In the next section, you'll publish both your maps to ArcGIS Server so that they can be used in a web editing app.

Publishing feature services for web editing

In order to get your maps into a web editing app, you need to publish them as services. Specifically, in ArcGIS, you publish your map as a map service, with the Feature Access capability enabled. This creates a feature service that can be used for web editing.

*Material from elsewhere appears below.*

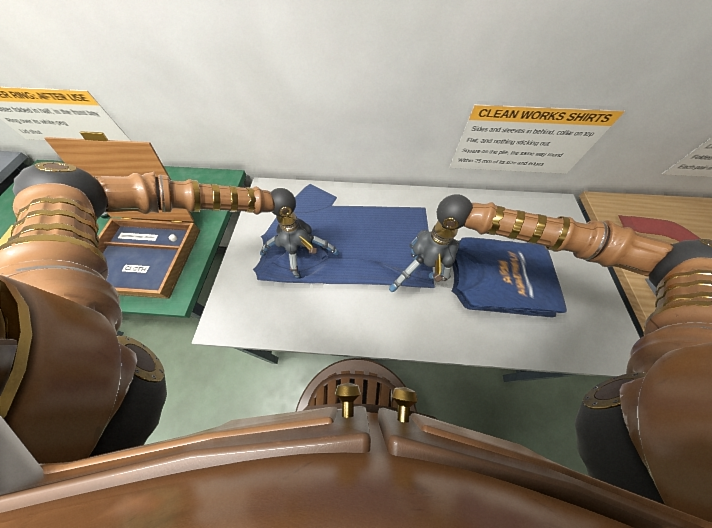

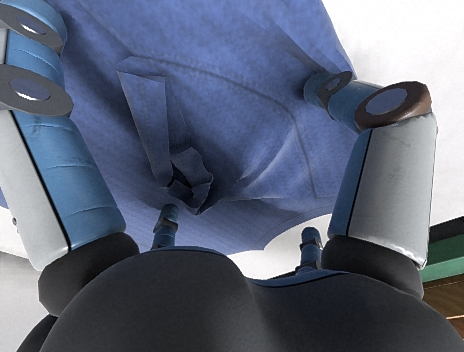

The terminology here can be confusing. Is it a map service or a feature service? The answer is...both. When you look at your GIS server as an administrator, you'll only see one service, a map service with the Feature Access capability enabled. However when you look at the GIS server as a consumer of the service, for example when you are developing a web app with the service, you will see two ways that you can access the service. You'll see the map service URL and the feature service URL. You need to use the feature service URL in order to access web editing functions. The feature service provides methods (or REST "operations") for editing. These operations include Add Features, Update Features, Delete Features, and Apply Edits. You have to enable the Feature Access capability and use the feature service URL (it ends with "FeatureServer") in order to get these methods. They don't come with a regular old map service.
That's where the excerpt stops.